За совместным ужином особистов и группы интендантов команды Морева на столе вдруг, словно по волшебству, возникли две фляжки со спиртом.
После первой кружки быстро подзахмелевший Морев рассыпался в любезностях перед начальником опергруппы Северовым. Поблагодарив его за милосердный жест — освобождение сотни бойцов и передачу их в маршевый резерв, капитан-тыловик сделал вид, будто его выручили из неминучей беды.
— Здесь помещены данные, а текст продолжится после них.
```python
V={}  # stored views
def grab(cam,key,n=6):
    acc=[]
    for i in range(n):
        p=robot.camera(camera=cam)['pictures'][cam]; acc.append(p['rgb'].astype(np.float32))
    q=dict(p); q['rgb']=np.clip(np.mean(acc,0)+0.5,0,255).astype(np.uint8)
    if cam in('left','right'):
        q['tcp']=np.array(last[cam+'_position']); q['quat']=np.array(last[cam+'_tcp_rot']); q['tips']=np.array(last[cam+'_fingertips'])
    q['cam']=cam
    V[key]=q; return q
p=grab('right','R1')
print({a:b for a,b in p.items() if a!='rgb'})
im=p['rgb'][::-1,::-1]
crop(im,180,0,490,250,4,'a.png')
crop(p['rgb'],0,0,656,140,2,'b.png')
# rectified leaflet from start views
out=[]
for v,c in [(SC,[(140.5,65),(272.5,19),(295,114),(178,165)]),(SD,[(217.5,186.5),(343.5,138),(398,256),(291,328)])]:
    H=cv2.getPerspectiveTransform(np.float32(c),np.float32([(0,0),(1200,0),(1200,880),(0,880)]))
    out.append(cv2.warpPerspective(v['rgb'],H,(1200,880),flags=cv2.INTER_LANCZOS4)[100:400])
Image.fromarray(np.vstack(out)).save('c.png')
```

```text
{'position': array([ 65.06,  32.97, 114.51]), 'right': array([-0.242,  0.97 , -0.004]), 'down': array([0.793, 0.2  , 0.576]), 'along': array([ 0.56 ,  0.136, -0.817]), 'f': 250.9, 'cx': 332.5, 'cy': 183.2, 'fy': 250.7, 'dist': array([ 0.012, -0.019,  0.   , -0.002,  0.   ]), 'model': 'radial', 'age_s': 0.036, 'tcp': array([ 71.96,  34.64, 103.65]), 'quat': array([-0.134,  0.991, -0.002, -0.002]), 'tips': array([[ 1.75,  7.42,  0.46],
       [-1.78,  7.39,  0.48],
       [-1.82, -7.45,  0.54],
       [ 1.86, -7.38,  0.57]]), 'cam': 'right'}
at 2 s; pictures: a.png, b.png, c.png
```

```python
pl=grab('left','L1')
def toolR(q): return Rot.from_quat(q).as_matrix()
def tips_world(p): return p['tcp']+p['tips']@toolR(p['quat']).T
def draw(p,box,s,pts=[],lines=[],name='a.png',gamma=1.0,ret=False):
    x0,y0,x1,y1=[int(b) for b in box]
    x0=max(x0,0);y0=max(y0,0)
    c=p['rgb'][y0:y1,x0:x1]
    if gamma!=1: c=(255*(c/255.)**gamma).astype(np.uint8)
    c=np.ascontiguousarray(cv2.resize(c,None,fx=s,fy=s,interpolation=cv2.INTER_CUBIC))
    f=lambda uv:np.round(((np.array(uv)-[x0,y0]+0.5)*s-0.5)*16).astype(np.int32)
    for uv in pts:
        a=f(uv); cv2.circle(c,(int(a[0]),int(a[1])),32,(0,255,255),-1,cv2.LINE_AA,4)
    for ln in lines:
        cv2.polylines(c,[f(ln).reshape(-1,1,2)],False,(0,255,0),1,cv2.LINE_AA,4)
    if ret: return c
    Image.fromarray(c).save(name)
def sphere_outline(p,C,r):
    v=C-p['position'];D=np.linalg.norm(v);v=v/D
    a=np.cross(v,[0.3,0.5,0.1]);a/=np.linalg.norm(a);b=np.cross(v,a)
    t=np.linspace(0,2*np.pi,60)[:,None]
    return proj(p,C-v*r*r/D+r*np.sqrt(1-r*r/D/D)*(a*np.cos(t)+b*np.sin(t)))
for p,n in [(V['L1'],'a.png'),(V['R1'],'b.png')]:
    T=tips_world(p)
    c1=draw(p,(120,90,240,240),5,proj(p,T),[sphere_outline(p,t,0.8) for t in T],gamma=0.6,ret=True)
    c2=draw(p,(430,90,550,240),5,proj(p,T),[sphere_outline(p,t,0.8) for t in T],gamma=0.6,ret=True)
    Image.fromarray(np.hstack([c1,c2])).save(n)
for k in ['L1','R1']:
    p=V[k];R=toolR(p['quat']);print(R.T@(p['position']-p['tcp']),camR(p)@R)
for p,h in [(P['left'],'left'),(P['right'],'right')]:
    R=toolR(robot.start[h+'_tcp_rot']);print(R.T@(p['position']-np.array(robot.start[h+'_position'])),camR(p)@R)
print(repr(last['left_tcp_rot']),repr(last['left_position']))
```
— Да, я — тыловая крыса! Но и я — на войне. И у меня задача: ежедневно и ежечасно, если хотите, поставлять в маршевые роты людей — из числа окруженцев, освобожденных пленных, из выздоравливающих команд госпиталей и, наконец, добровольцев, — капитан Морев хлебнул еще глоток и продолжал: — Им там, в Ставке, и маршалам и генералам, легче — миллионами душ ворочают, а у нас с тобой, капитан, — Морев похлопал Северова по плечу, — малые сотни, от силы — тыщи. И потому мы должны выручать друг друга… Я бы на твоем месте всех отдал бы мне — все равно пропадут ни за понюшку табака… А я бы их обул, одел, накормил — и за милую душу в окопы…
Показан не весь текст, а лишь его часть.